Blocking ATP-releasing channels prevents high extracellular ATP levels and airway hyperreactivity in an asthmatic mouse model.

Am J Physiol Lung Cell Mol Physiol

Department of Physiology, Faculty of Biological Science, Pontificia Universidad Católica de Chile, Santiago, Chile.

Published: August 2021

Allergic asthma is a chronic airway inflammatory response to different triggers like inhaled allergens. Excessive ATP in fluids from patients with asthma is considered an inflammatory signal and an important autocrine/paracrine modulator of airway physiology. Here, we investigated the deleterious effect of increased extracellular ATP (eATP) concentration on the mucociliary clearance (MCC) effectiveness and determined the role of ATP releasing channels during airway inflammation in an ovalbumin (OVA)-sensitized mouse model. Our allergic mouse model exhibited high levels of eATP measured in the tracheal fluid with a luciferin-luciferase assay and reduced MCC velocity determined by microspheres tracking in the trachea ex vivo. Addition of ATP had a dual effect on MCC, where lower ATP concentration (µM) increased microspheres velocity, whereas higher concentration (mM) transiently stopped microspheres movement. Also, an augmented ethidium bromide uptake by the allergic tracheal airway epithelium suggests an increase in ATP release channel functionality during inflammatory conditions.
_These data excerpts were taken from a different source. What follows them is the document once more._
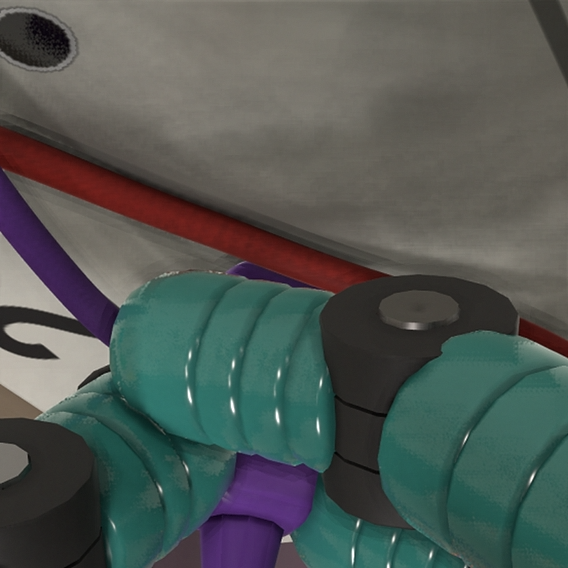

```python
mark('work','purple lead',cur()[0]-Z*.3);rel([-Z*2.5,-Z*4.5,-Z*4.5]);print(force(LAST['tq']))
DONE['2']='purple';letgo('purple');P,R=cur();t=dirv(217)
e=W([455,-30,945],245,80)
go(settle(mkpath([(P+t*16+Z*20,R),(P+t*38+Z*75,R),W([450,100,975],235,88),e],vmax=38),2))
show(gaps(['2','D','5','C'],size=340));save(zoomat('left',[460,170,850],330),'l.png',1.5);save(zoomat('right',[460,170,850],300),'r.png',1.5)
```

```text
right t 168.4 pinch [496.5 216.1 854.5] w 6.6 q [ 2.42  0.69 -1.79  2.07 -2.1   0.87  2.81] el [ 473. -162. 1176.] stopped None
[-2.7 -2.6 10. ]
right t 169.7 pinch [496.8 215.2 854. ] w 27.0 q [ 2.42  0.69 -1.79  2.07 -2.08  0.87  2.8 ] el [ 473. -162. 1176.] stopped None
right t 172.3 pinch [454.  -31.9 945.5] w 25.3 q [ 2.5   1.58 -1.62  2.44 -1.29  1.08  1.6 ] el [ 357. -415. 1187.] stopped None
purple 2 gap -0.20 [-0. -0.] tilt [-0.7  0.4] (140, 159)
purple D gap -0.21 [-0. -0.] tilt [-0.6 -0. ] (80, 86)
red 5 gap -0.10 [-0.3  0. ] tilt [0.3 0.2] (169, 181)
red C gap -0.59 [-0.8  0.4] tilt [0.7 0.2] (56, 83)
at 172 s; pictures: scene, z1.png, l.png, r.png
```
The use of carbenoxolone, a nonspecific inhibitor of connexin and pannexin1 channels reduced the eATP concentration in the allergic mouse tracheal fluid and dye uptake by the airway epithelium, providing evidence that these ATP release channels are facilitating the net flux of ATP to the lumen during airway inflammation. However, only the specific inhibition of pannexin1 with Panx peptide significantly reduced eATP in bronchoalveolar lavage and decreased airway hyperresponsiveness in OVA-allergic mouse model. These data provide evidence that blocking eATP may be a pharmacological alternative to be explored in rescue therapy during episodes of airflow restriction in patients with asthma.